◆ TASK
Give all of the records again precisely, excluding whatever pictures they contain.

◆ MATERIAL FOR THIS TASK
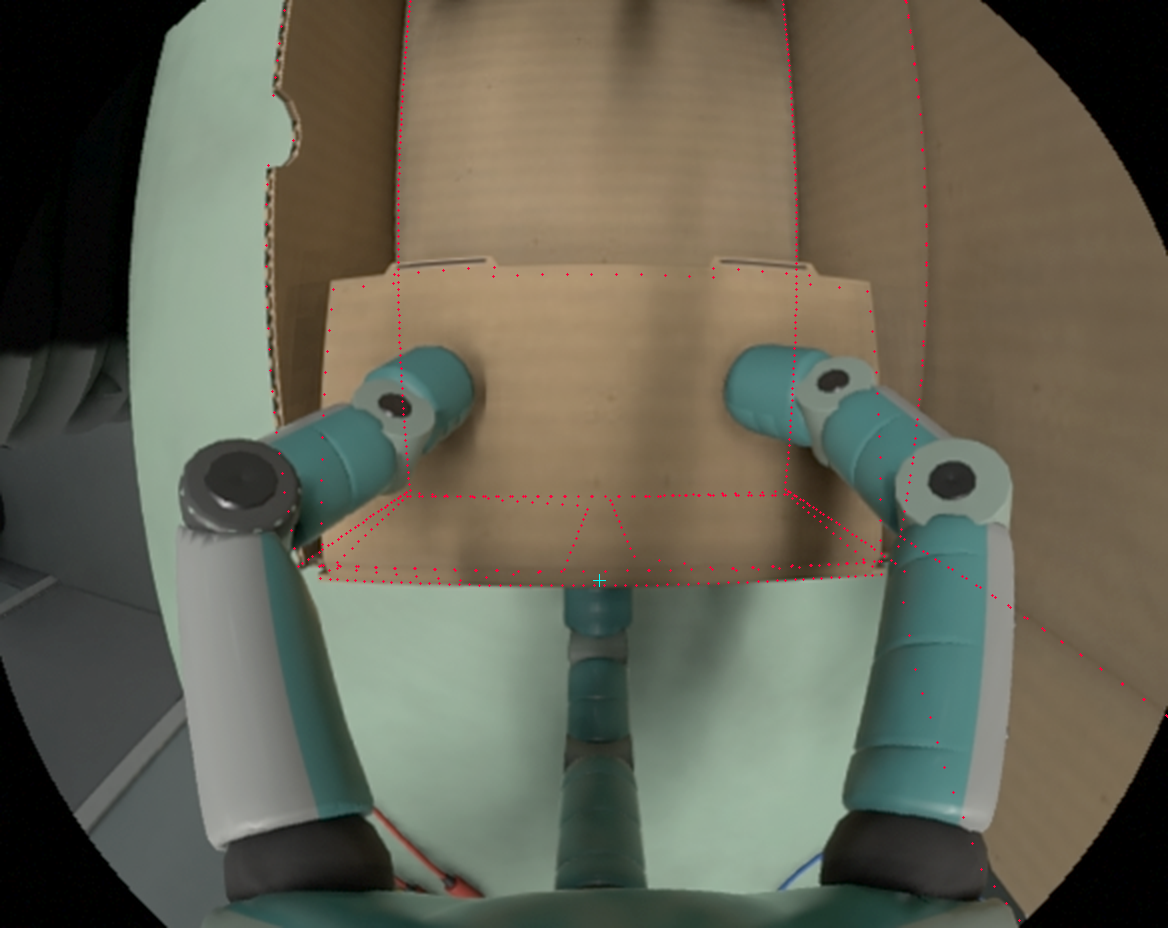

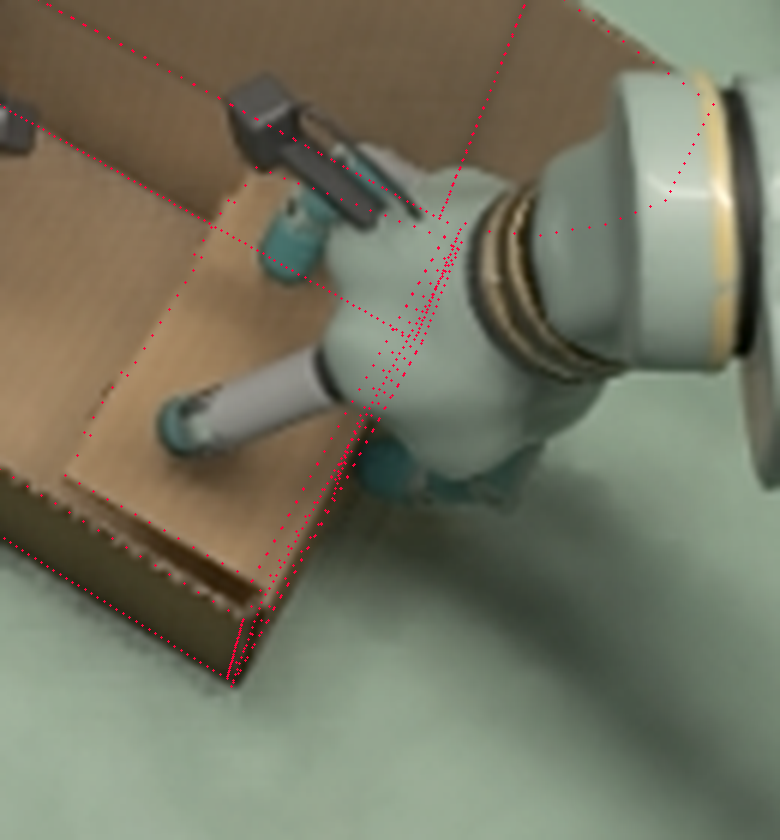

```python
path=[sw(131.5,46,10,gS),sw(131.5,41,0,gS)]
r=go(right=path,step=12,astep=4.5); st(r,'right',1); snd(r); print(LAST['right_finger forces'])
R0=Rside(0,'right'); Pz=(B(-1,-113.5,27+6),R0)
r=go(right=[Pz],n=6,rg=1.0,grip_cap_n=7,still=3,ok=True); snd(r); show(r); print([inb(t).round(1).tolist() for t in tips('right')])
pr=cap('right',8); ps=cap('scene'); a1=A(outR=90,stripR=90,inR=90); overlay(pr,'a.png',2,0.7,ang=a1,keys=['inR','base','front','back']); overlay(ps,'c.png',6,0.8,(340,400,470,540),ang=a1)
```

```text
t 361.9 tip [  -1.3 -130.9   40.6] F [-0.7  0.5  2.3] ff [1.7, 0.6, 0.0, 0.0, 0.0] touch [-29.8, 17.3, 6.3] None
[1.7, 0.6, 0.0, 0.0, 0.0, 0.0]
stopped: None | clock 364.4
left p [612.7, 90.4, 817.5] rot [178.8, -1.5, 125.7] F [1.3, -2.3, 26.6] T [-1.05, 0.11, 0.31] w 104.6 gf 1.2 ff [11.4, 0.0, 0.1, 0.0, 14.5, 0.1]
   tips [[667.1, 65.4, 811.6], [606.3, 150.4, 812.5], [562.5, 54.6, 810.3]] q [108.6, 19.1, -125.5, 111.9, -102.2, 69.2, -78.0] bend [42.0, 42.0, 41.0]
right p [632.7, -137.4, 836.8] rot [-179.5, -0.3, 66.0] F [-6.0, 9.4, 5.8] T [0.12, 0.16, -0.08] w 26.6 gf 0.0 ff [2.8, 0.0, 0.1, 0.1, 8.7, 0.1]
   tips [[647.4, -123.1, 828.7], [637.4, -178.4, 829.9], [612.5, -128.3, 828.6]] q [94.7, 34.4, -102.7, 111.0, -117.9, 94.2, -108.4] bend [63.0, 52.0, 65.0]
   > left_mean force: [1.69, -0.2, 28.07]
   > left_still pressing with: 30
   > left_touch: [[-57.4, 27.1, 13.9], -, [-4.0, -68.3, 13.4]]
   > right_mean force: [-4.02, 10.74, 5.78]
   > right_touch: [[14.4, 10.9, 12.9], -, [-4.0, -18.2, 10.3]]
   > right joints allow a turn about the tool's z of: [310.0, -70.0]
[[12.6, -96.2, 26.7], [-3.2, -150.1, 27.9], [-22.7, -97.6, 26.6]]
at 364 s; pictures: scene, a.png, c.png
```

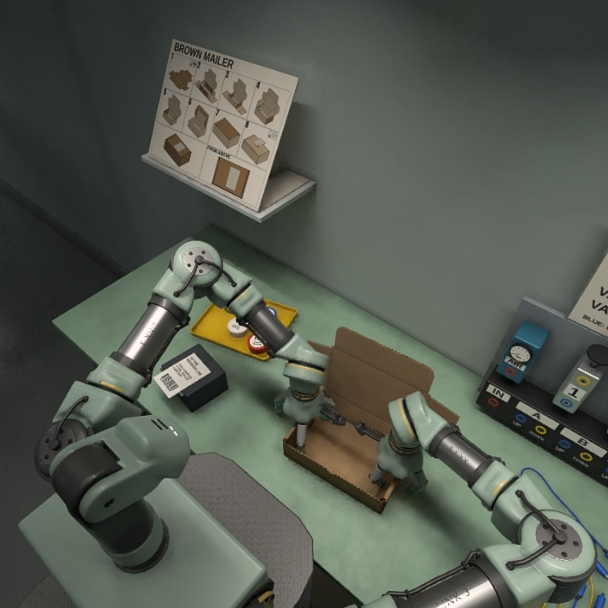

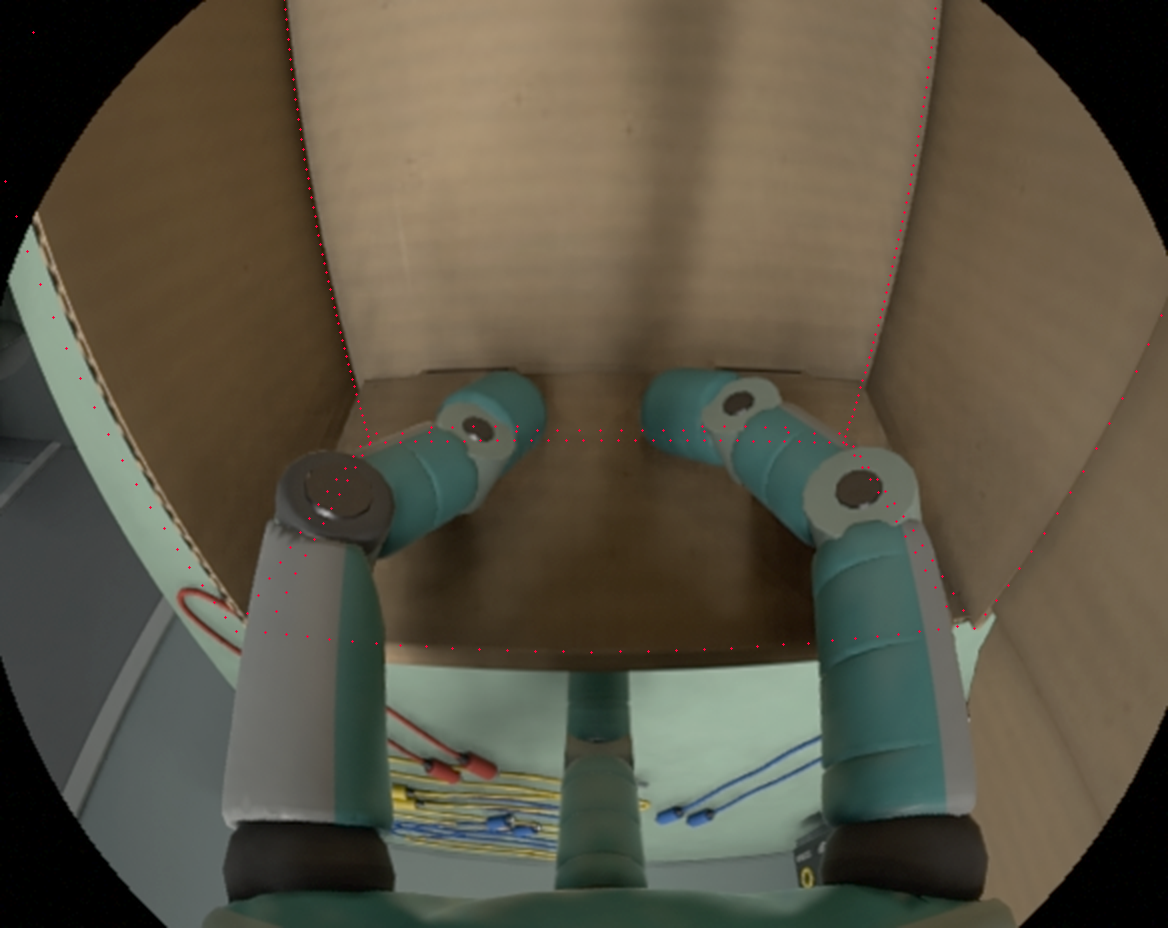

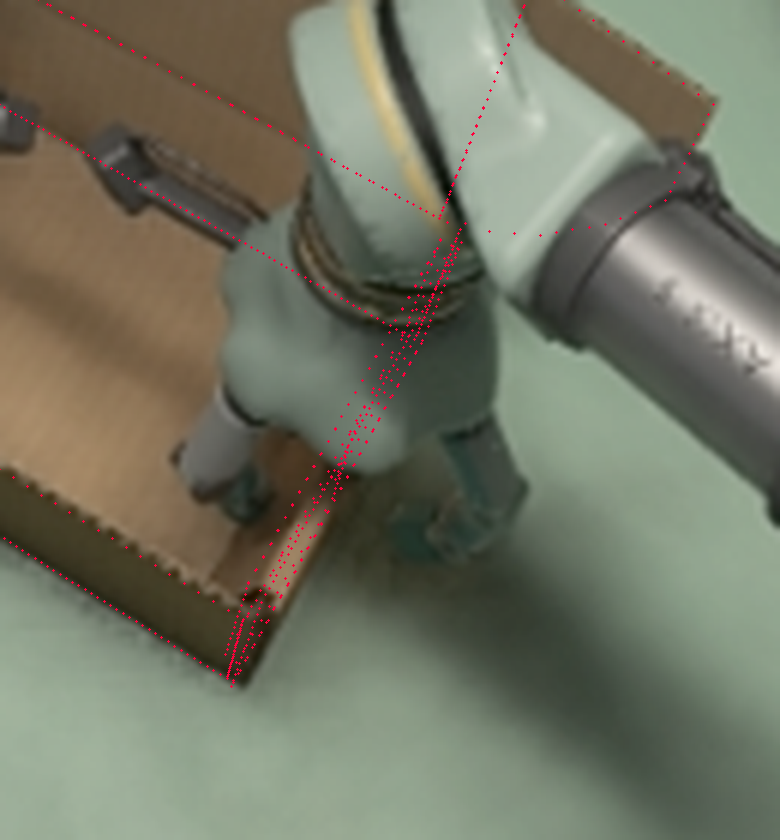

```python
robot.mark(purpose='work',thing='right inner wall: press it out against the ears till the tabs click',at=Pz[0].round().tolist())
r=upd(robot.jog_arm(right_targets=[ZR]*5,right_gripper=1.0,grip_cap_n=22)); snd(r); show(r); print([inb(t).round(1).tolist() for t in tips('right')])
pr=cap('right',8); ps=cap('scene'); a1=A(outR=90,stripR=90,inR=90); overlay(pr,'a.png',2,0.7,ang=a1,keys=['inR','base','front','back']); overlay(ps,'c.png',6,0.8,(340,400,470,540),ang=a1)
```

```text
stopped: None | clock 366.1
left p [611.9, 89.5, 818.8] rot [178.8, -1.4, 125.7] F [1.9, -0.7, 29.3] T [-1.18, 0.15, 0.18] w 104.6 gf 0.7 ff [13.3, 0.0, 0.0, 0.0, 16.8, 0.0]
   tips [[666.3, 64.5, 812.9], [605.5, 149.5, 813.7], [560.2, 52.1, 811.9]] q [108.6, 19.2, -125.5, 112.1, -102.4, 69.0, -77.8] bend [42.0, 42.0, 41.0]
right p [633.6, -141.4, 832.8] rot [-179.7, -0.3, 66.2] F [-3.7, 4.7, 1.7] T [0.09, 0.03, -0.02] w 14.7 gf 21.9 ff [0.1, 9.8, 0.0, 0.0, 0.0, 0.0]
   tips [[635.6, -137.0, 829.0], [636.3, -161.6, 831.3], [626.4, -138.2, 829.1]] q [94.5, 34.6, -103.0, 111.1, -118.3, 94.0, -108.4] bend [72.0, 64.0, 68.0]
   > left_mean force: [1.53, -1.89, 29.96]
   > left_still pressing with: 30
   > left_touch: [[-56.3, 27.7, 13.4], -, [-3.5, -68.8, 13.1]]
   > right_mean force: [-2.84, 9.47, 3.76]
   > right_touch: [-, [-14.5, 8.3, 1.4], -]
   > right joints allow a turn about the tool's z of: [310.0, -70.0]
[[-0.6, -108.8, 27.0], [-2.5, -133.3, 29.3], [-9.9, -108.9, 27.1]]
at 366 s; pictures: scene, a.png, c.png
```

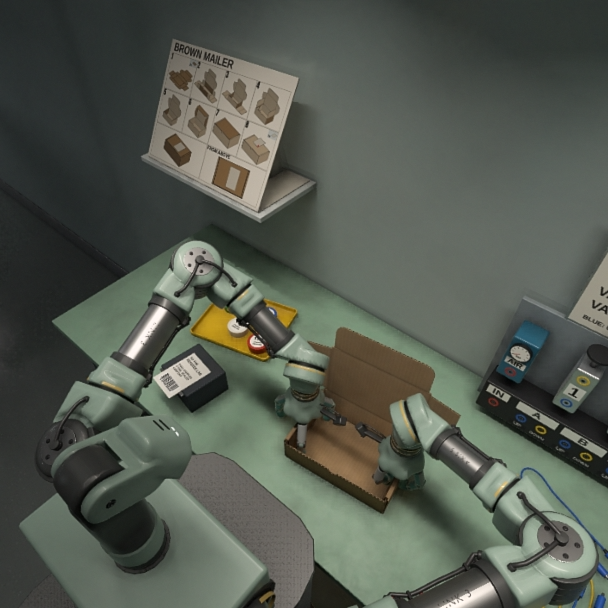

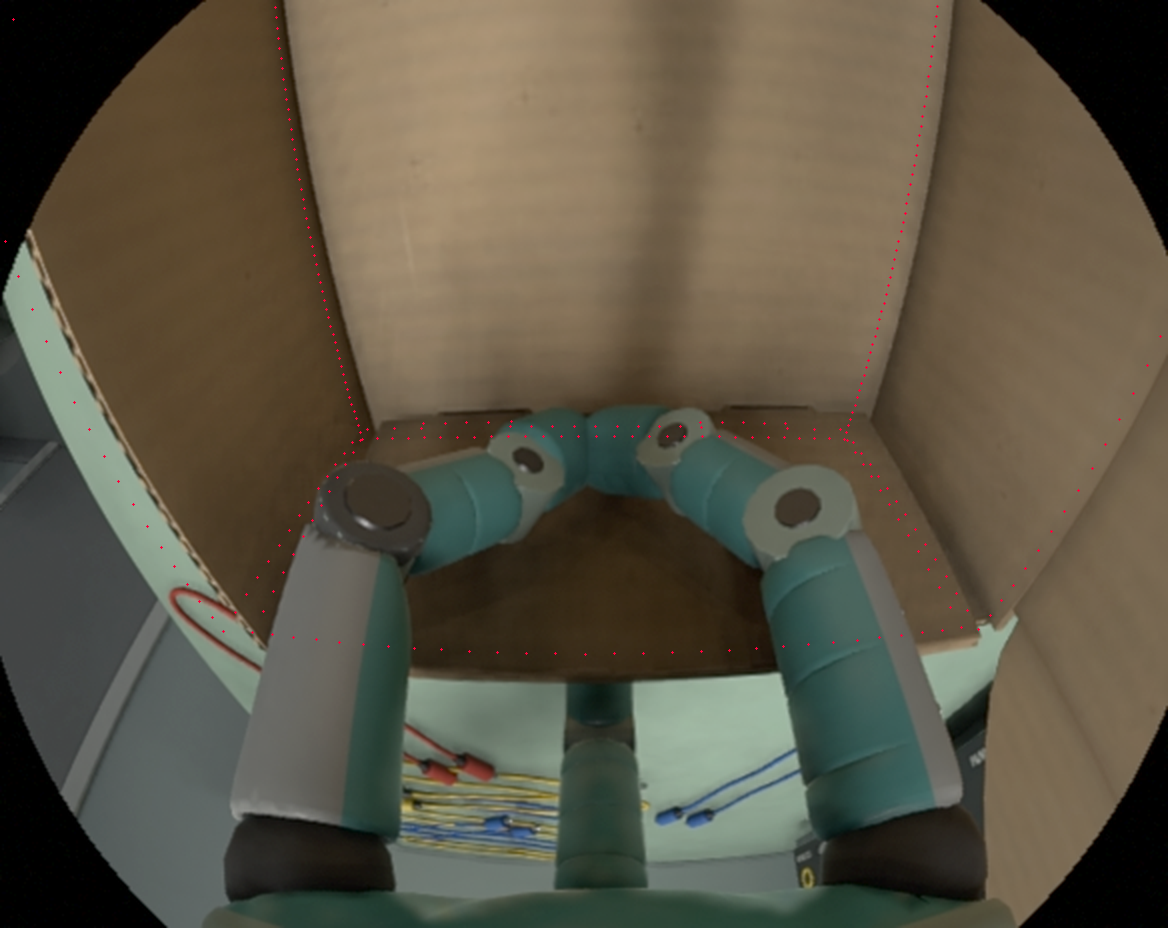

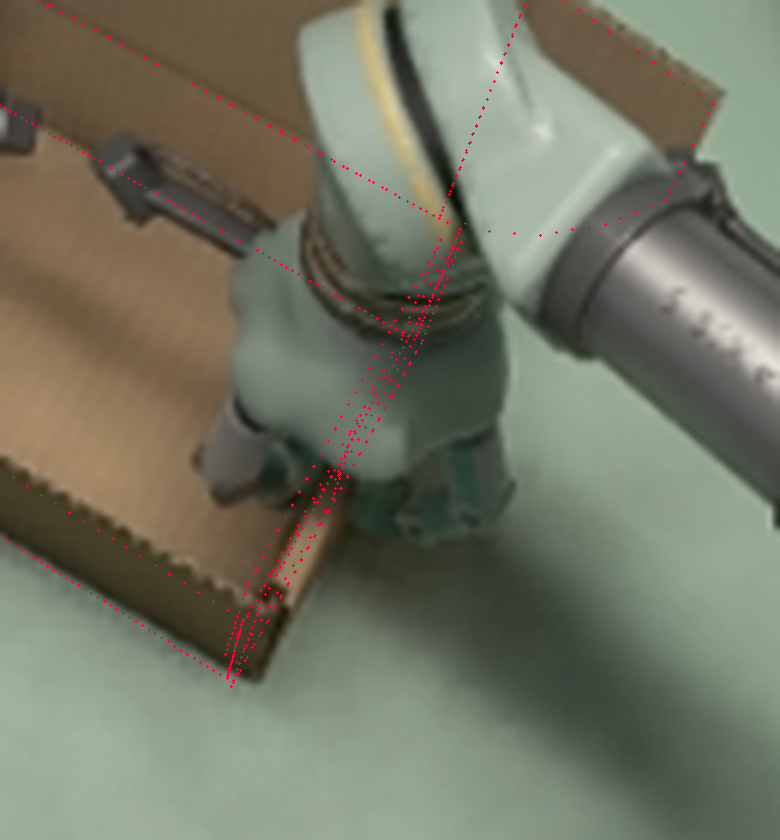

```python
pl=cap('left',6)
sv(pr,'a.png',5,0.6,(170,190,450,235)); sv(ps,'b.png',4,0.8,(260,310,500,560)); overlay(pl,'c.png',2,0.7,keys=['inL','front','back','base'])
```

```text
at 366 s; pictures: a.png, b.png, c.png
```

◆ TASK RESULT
```python
path=[sw(131.5,46,10,gS),sw(131.5,41,0,gS)]
r=go(right=path,step=12,astep=4.5); st(r,'right',1); snd(r); print(LAST['right_finger forces'])
R0=Rside(0,'right'); Pz=(B(-1,-113.5,27+6),R0)
r=go(right=[Pz],n=6,rg=1.0,grip_cap_n=7,still=3,ok=True); snd(r); show(r); print([inb(t).round(1).tolist() for t in tips('right')])
pr=cap('right',8); ps=cap('scene'); a1=A(outR=90,stripR=90,inR=90); overlay(pr,'a.png',2,0.7,ang=a1,keys=['inR','base','front','back']); overlay(ps,'c.png',6,0.8,(340,400,470,540),ang=a1)
```

```text
t 361.9 tip [  -1.3 -130.9   40.6] F [-0.7  0.5  2.3] ff [1.7, 0.6, 0.0, 0.0, 0.0] touch [-29.8, 17.3, 6.3] None
[1.7, 0.6, 0.0, 0.0, 0.0, 0.0]
stopped: None | clock 364.4
left p [612.7, 90.4, 817.5] rot [178.8, -1.5, 125.7] F [1.3, -2.3, 26.6] T [-1.05, 0.11, 0.31] w 104.6 gf 1.2 ff [11.4, 0.0, 0.1, 0.0, 14.5, 0.1]
   tips [[667.1, 65.4, 811.6], [606.3, 150.4, 812.5], [562.5, 54.6, 810.3]] q [108.6, 19.1, -125.5, 111.9, -102.2, 69.2, -78.0] bend [42.0, 42.0, 41.0]
right p [632.7, -137.4, 836.8] rot [-179.5, -0.3, 66.0] F [-6.0, 9.4, 5.8] T [0.12, 0.16, -0.08] w 26.6 gf 0.0 ff [2.8, 0.0, 0.1, 0.1, 8.7, 0.1]
   tips [[647.4, -123.1, 828.7], [637.4, -178.4, 829.9], [612.5, -128.3, 828.6]] q [94.7, 34.4, -102.7, 111.0, -117.9, 94.2, -108.4] bend [63.0, 52.0, 65.0]
   > left_mean force: [1.69, -0.2, 28.07]
   > left_still pressing with: 30
   > left_touch: [[-57.4, 27.1, 13.9], -, [-4.0, -68.3, 13.4]]
   > right_mean force: [-4.02, 10.74, 5.78]
   > right_touch: [[14.4, 10.9, 12.9], -, [-4.0, -18.2, 10.3]]
   > right joints allow a turn about the tool's z of: [310.0, -70.0]
[[12.6, -96.2, 26.7], [-3.2, -150.1, 27.9], [-22.7, -97.6, 26.6]]
at 364 s; pictures: scene, a.png, c.png
```




```python
robot.mark(purpose='work',thing='right inner wall: press it out against the ears till the tabs click',at=Pz[0].round().tolist())
r=upd(robot.jog_arm(right_targets=[ZR]*5,right_gripper=1.0,grip_cap_n=22)); snd(r); show(r); print([inb(t).round(1).tolist() for t in tips('right')])
pr=cap('right',8); ps=cap('scene'); a1=A(outR=90,stripR=90,inR=90); overlay(pr,'a.png',2,0.7,ang=a1,keys=['inR','base','front','back']); overlay(ps,'c.png',6,0.8,(340,400,470,540),ang=a1)
```

```text
stopped: None | clock 366.1
left p [611.9, 89.5, 818.8] rot [178.8, -1.4, 125.7] F [1.9, -0.7, 29.3] T [-1.18, 0.15, 0.18] w 104.6 gf 0.7 ff [13.3, 0.0, 0.0, 0.0, 16.8, 0.0]
   tips [[666.3, 64.5, 812.9], [605.5, 149.5, 813.7], [560.2, 52.1, 811.9]] q [108.6, 19.2, -125.5, 112.1, -102.4, 69.0, -77.8] bend [42.0, 42.0, 41.0]
right p [633.6, -141.4, 832.8] rot [-179.7, -0.3, 66.2] F [-3.7, 4.7, 1.7] T [0.09, 0.03, -0.02] w 14.7 gf 21.9 ff [0.1, 9.8, 0.0, 0.0, 0.0, 0.0]
   tips [[635.6, -137.0, 829.0], [636.3, -161.6, 831.3], [626.4, -138.2, 829.1]] q [94.5, 34.6, -103.0, 111.1, -118.3, 94.0, -108.4] bend [72.0, 64.0, 68.0]
   > left_mean force: [1.53, -1.89, 29.96]
   > left_still pressing with: 30
   > left_touch: [[-56.3, 27.7, 13.4], -, [-3.5, -68.8, 13.1]]
   > right_mean force: [-2.84, 9.47, 3.76]
   > right_touch: [-, [-14.5, 8.3, 1.4], -]
   > right joints allow a turn about the tool's z of: [310.0, -70.0]
[[-0.6, -108.8, 27.0], [-2.5, -133.3, 29.3], [-9.9, -108.9, 27.1]]
at 366 s; pictures: scene, a.png, c.png
```




```python
pl=cap('left',6)
sv(pr,'a.png',5,0.6,(170,190,450,235)); sv(ps,'b.png',4,0.8,(260,310,500,560)); overlay(pl,'c.png',2,0.7,keys=['inL','front','back','base'])
```

```text
at 366 s; pictures: a.png, b.png, c.png
```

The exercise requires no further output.